Крестный же мой Иван Дмитрич, человек, располагавший свободными средствами, ездил в Москву специально послушать дуровскую лекцию. Вспоминая о ней, он хмурился, пожимал плечами и как-то словно нехотя цедил сквозь зубы:

– Любопытно, конечно, но…

Затем ронял раздраженно:

– Кажется, он просто зло посмеялся над публикой…

9

Реяли в небе хвостатые чудовища.

Иные, взмыв высоко, может быть, на версту или даже более, казались с земли крохотными комочками; иные, еще не воспарившие, еще только запускаемые,  д а в а л и   к о л а,  и тут была хорошо видима их раскраска: рожа, пучеглазие и дико отверстый рот. Иные снабжались трещотками и рычали в вышине, как бы угрожая или негодуя.

Идея Чериковера волшебно оборачивалась зеленым лугом, синими небесами и множеством людей, собравшихся для состязания в запуске разнообразных воздушных змеев.

Подходили еще и еще – пешком, компаниями, осторожно, бережно неся на поднятых руках свои хрупкие летучие создания.
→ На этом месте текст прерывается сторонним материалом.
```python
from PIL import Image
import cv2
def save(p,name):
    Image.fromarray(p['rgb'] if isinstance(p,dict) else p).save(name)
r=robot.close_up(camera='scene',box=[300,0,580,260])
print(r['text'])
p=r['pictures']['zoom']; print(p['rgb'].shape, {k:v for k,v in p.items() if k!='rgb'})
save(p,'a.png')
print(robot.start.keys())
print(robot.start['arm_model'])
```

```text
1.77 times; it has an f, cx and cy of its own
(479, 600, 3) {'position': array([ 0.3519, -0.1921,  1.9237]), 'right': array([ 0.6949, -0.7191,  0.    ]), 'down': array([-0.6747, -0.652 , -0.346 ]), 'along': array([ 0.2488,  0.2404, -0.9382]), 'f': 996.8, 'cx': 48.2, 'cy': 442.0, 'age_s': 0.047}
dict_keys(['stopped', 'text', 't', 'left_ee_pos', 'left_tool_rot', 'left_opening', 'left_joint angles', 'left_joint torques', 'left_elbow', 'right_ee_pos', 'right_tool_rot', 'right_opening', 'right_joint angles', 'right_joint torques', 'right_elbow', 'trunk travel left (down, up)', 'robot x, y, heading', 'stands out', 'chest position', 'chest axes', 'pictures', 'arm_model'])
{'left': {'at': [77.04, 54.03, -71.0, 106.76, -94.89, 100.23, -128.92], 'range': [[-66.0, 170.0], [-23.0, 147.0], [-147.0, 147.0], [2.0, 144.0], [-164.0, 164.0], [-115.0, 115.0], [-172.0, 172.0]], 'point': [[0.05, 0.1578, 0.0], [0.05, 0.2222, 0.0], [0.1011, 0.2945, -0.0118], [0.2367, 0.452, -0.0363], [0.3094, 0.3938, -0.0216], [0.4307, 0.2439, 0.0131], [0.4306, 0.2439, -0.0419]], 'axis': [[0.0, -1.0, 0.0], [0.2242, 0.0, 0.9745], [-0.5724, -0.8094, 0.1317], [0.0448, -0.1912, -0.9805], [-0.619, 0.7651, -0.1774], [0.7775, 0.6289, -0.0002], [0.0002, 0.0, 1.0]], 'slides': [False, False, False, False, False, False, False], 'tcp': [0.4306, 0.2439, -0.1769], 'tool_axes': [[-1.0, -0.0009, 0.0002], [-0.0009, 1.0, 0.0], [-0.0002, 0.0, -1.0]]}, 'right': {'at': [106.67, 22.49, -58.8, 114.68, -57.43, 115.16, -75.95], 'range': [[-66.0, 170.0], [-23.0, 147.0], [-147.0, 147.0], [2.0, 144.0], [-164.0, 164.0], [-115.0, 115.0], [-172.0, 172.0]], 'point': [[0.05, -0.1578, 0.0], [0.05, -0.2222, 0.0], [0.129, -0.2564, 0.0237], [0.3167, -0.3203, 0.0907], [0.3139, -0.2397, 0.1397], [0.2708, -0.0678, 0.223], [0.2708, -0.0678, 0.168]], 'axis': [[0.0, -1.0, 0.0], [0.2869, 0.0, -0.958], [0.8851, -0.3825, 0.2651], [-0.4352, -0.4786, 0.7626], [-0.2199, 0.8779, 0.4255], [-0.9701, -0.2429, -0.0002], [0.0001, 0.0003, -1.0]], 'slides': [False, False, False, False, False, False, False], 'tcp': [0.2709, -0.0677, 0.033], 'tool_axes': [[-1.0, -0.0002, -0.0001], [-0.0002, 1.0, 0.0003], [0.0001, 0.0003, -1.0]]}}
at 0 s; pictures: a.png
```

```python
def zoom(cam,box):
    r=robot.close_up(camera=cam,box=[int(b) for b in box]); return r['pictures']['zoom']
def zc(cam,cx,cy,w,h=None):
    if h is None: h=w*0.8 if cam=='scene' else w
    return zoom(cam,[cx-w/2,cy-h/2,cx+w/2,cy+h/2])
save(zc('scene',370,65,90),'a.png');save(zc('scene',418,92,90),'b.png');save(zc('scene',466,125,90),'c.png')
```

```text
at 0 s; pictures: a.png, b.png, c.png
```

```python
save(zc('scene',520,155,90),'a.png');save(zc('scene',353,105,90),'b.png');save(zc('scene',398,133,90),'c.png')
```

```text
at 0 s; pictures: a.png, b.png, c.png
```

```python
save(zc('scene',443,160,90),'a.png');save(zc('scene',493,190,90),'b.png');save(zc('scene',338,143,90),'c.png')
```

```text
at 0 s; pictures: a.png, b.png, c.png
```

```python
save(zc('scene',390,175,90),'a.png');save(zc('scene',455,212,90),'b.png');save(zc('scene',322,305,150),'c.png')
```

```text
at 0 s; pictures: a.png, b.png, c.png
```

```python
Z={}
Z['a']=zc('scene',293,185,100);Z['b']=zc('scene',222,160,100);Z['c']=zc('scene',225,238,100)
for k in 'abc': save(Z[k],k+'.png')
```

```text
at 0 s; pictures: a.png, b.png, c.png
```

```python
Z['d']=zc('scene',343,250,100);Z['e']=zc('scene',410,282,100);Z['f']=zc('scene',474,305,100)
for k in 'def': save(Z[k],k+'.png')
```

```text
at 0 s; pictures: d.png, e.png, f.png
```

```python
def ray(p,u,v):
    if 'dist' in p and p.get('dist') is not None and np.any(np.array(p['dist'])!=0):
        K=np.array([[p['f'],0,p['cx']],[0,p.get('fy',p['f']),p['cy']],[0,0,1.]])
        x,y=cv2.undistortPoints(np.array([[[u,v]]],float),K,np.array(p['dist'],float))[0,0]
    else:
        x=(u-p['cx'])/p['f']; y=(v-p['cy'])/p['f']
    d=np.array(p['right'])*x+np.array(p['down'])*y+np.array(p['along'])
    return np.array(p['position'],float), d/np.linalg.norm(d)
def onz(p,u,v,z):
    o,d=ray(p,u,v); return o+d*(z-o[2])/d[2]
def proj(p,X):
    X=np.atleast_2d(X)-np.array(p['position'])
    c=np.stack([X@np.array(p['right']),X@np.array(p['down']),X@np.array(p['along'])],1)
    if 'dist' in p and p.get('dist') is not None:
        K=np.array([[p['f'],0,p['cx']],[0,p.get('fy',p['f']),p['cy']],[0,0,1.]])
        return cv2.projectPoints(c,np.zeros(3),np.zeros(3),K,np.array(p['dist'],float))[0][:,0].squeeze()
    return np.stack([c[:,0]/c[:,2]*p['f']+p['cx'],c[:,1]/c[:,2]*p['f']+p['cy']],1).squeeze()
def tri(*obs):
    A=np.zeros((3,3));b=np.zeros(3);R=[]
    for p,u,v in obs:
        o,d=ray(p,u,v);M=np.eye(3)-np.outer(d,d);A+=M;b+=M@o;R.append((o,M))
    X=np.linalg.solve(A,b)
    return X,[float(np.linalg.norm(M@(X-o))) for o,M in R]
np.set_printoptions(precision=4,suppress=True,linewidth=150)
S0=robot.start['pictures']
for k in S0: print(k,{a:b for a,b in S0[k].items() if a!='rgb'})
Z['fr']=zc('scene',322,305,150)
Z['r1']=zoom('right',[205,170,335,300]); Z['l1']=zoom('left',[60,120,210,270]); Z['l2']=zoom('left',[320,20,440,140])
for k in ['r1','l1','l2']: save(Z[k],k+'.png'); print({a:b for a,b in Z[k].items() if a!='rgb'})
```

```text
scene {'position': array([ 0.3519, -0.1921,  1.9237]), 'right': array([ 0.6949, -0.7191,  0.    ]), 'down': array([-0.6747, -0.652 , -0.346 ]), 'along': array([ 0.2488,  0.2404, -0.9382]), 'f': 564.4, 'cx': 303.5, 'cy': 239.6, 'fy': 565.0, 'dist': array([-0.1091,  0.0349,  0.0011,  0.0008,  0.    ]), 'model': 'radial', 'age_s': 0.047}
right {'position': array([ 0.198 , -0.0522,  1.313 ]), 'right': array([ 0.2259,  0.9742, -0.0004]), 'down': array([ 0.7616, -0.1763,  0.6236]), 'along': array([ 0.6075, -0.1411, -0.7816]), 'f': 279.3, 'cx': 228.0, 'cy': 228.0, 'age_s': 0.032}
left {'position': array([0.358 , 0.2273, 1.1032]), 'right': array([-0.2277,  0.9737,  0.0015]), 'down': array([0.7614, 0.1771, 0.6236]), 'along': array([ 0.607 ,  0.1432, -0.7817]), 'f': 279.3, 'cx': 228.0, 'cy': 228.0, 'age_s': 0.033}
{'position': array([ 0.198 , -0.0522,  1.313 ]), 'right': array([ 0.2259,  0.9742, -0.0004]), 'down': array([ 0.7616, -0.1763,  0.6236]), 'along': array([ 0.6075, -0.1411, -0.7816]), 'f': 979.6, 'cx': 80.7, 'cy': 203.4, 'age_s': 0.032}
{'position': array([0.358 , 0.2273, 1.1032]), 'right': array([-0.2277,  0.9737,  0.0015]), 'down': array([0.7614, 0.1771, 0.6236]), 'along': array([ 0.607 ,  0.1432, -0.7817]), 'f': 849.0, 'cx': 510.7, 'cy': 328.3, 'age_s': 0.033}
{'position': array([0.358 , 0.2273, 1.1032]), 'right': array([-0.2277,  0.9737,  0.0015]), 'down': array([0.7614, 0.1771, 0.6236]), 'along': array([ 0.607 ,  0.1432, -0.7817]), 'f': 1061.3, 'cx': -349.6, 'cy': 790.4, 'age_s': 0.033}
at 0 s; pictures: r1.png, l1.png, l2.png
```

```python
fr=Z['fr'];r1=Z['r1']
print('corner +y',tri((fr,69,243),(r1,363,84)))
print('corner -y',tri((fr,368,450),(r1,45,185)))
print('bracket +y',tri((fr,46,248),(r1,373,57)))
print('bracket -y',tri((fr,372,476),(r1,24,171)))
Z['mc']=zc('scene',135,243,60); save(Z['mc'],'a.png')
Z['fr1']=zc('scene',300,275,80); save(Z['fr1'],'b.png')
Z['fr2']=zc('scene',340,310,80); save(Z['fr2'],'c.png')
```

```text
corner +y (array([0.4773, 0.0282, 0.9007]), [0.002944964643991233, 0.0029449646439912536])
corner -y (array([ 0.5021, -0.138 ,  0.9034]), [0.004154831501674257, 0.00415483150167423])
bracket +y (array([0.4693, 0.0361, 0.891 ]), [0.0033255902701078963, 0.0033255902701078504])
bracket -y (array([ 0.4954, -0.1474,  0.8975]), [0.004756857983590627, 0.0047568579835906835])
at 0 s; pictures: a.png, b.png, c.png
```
Какие побогаче, подкатывали на извозчиках с сооружениями столь громадными, что за ними и седока было не видать.

Едва ли не со всей реки сбились лодки к дуровской пристани. Легчайшие челночки, называемые чертовицкими, скользили стремительно; семейные лодки – бокастые, неповоротливые – домовито притиснулись к мосткам. И уже самовар дымил на одной, гремели чашками, а на другой на всю реку граммофон рыдал «ночи безумные», а там – и вовсе целый оркестр: две гитары, балалайка, мандолина, трензель…

Криками удивления и восторга встретили появление в небе длинного пятиаршинного дракона. Никто не знал, откуда он взялся, никто не видел, как его запускали. Каким-то непостижимым образом он вдруг поднялся над деревьями, над замковой башней, словно из таинственных недр усадьбы веселого чародея. Извиваясь, треща кольцами пространного двойного хвоста, взмыл выше других, сразу оказался над всеми.